Keene State College has been a powerhouse in the Division III Little East Conference (LEC).

Over the last 17 years the school has been able to take home 16 Commissioner’s Cups, securing its position at the top amongst the other schools in the division.

The powerful stance that this school has athletically is a direct result of the quality of the athletes KSC is able to have compete.

Colton McCracken / Equinox Staff

Colton McCracken / Equinox Staff

These student athletes are an interesting group of individuals in the sense that they are somehow able to not only attend practices everyday, complete all of their schoolwor, and spend time with friends, they are also able to compete at a level in their sport that has brought KSC to the top of the LEC for over a decade.

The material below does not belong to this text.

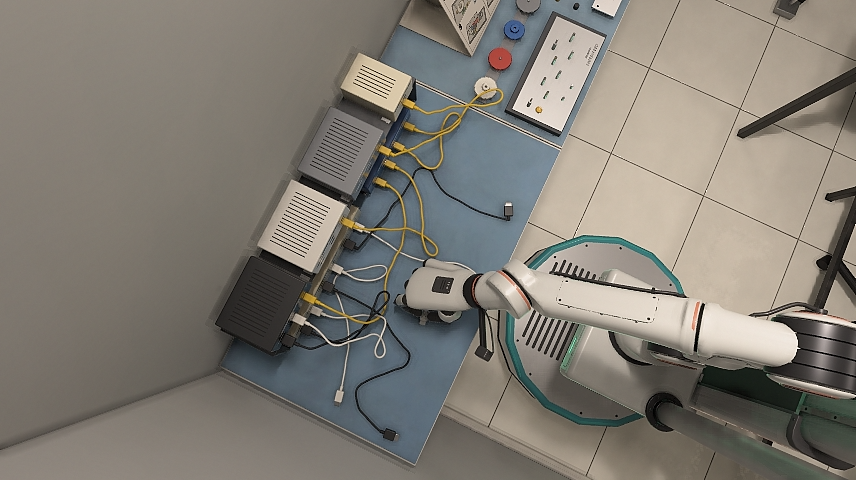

However, in order to keep the reign of the Owl’s, the athletes know it will take more than just sheer will power. KSC swim team members  Molly O’Connor, a sophomore, and JT Barth, a first-year, spoke on this matter.

Barth said, “[Nutrition] is the way you eat on a daily basis to perform your best in practice and during competition.”

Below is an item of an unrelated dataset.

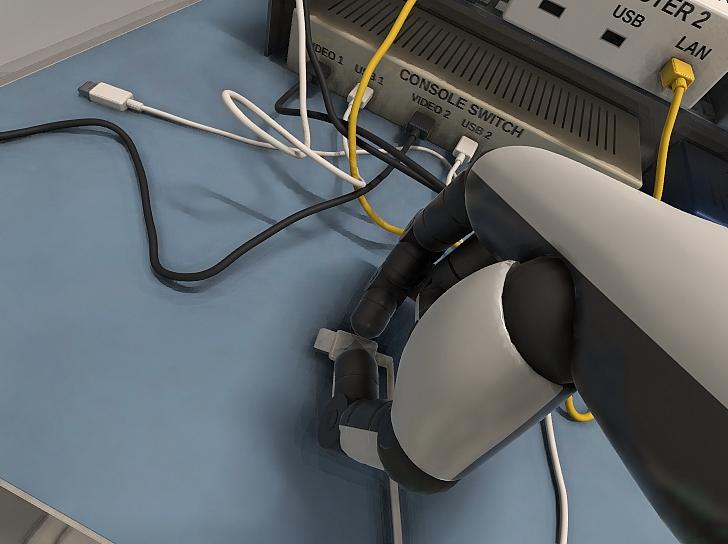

“[A good] diet is one that has balanced amount of nutrients to give you enough energy to be the best athlete you can be.”

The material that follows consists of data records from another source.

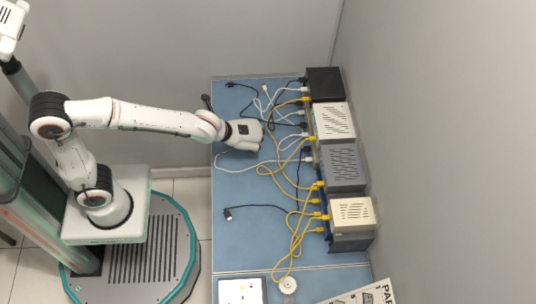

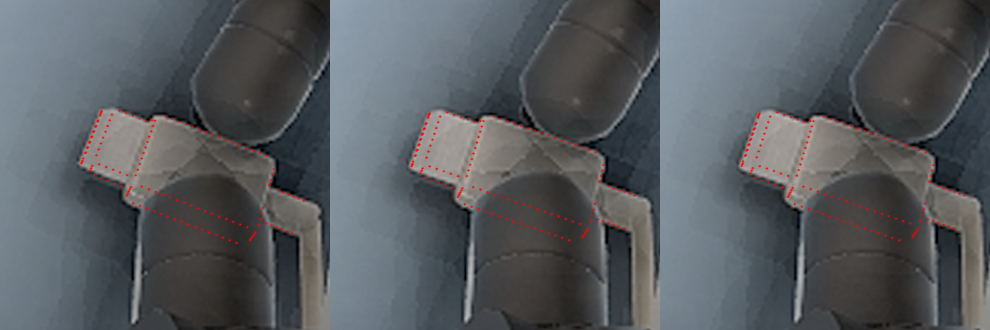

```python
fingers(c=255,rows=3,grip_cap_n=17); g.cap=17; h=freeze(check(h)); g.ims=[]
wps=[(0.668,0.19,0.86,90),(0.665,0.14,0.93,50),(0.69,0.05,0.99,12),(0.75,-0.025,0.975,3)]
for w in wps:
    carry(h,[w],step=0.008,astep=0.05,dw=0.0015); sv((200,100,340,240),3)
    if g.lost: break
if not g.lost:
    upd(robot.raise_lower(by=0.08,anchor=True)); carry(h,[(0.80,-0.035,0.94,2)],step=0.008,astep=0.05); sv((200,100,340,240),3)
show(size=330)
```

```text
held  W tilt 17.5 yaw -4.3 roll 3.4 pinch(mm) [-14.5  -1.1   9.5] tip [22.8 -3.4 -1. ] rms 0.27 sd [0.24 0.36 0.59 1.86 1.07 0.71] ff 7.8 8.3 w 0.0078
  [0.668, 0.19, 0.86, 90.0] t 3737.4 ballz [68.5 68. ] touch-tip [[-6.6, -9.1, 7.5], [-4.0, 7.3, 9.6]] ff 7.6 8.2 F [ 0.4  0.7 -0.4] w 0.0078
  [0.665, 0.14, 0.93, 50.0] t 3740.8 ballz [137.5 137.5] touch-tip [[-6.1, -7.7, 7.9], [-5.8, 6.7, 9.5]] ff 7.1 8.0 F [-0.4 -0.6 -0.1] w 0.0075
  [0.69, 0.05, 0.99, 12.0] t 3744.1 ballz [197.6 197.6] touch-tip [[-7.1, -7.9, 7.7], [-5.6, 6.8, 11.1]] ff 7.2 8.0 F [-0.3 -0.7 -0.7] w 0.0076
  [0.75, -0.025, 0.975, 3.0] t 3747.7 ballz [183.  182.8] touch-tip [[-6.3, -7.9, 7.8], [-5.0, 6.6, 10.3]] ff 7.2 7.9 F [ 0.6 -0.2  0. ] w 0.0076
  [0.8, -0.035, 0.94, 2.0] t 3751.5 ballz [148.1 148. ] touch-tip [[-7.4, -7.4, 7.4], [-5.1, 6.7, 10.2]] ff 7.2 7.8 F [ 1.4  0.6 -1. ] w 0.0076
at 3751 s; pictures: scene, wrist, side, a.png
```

For athletes their performance is based on what they can achieve athletically with their body and food is the fuel for it, said Barth.

O’Connor added that when you eat smart choices, “you just feel better and it shows in your performance.” When you eat poorly, with what O’Connor described as sugars, fast food, energy drinks and alcohol, “your health declines and your body doesn’t have the quality energy to feed off of.”

When asking the athletes what the good foods were that they felt should be eaten as well as what they like to eat to give them an energy boost prior to competition, O’Connor said that she preferred pasta, eggs and bananas before meets to give her the energy to compete.

Barth said he favored complex carbohydrates like brown rice or whole wheat bread along with lean proteins to give him energy.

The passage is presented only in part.